Terrifyingly, that’s the same as the odds of humanity being wiped out within 75 years – everyone dead in a cataclysmic and total breakdown of civilisation, according to Oxford University futurologist Toby Ord, an expert on the threat of artificial intelligence.
Does it sound impossibly bleak? His colleague Nick Bostrom is more pessimistic still.
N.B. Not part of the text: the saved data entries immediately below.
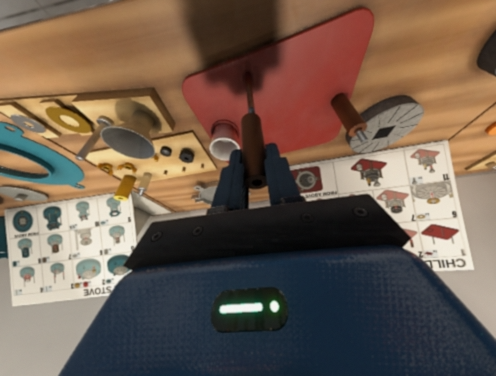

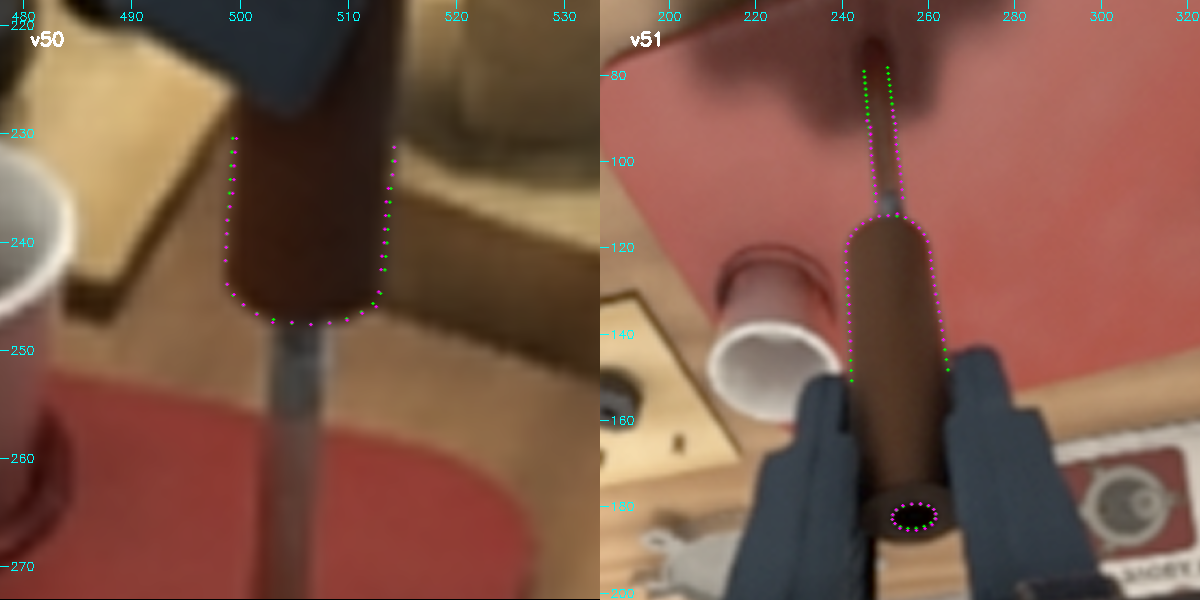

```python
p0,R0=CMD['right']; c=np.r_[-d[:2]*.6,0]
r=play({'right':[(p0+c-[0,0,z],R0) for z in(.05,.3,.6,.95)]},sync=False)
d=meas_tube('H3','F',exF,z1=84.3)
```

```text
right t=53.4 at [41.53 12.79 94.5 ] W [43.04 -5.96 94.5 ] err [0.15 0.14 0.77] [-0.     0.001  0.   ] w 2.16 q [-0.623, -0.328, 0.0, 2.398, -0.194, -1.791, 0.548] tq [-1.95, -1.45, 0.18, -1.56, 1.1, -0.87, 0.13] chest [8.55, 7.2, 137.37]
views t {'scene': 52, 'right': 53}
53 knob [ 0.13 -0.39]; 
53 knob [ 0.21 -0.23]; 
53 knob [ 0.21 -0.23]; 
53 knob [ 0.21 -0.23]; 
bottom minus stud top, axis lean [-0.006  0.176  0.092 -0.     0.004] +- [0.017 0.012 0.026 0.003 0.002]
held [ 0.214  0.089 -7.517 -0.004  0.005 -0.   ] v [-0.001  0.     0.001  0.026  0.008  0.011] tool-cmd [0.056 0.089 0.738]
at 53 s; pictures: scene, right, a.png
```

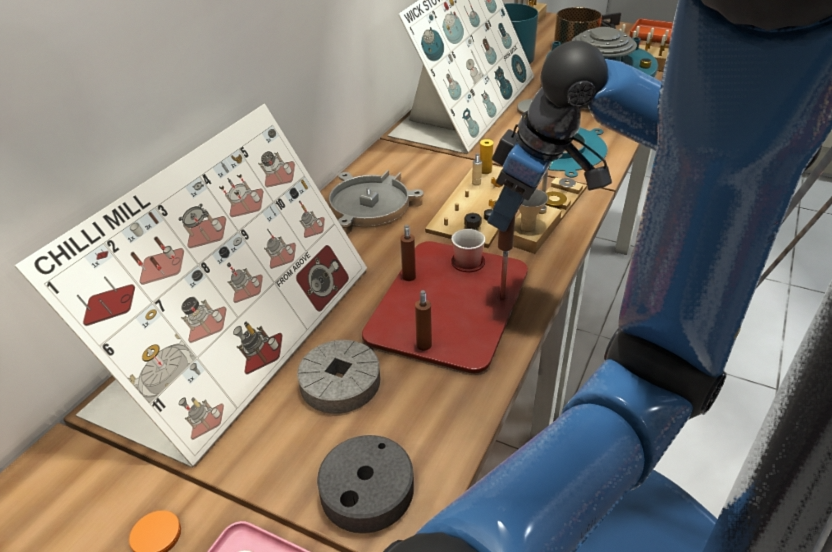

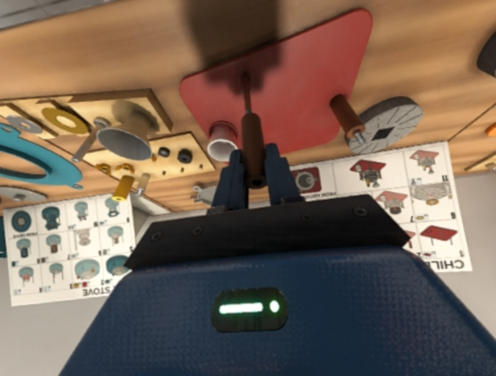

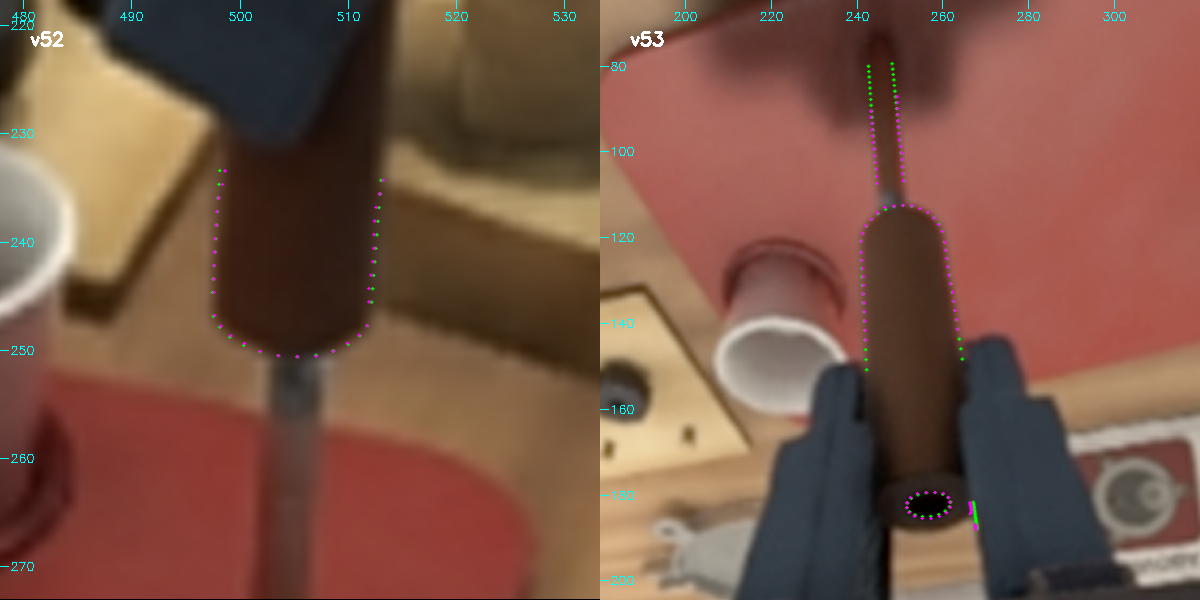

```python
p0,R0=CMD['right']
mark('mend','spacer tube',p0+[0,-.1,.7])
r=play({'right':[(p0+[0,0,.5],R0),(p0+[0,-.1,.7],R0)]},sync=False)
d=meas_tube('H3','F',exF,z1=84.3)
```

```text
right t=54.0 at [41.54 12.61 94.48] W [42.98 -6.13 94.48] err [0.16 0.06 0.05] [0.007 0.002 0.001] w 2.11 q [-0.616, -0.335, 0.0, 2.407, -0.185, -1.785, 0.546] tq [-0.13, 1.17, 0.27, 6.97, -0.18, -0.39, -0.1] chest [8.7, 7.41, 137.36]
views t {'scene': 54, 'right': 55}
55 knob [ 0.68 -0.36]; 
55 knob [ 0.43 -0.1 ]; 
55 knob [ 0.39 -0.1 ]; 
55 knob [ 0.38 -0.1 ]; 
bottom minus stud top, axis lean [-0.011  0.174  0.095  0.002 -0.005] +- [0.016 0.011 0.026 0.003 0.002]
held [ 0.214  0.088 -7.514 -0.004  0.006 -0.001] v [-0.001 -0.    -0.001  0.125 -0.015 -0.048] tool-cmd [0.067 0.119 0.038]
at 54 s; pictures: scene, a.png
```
He rates the possibility of human extinction by the next century as one in four.
Pulitzer prize-winning writer Jared Diamond is even less hopeful, predicting our species’ chances of survival beyond 2050 – just 25 years away – are no better than evens, or 50/50.
Not so long ago, only oddballs in sandwich boards and evangelical cult leaders seriously believed ‘the end of the world is nigh’. The phrase itself was a comic cliche, so gloomy it was funny.
But the voices now warning of our impending extinction come from highly respected scientists, not kooky doom-sayers. They point to multiple existential threats faced by the human race: not only nuclear weapons, but rampant climate change, artificially engineered viruses and even malevolent AI capable of manufacturing its own super-weapons.
(Excerpt) Read more at climatedepot.com ...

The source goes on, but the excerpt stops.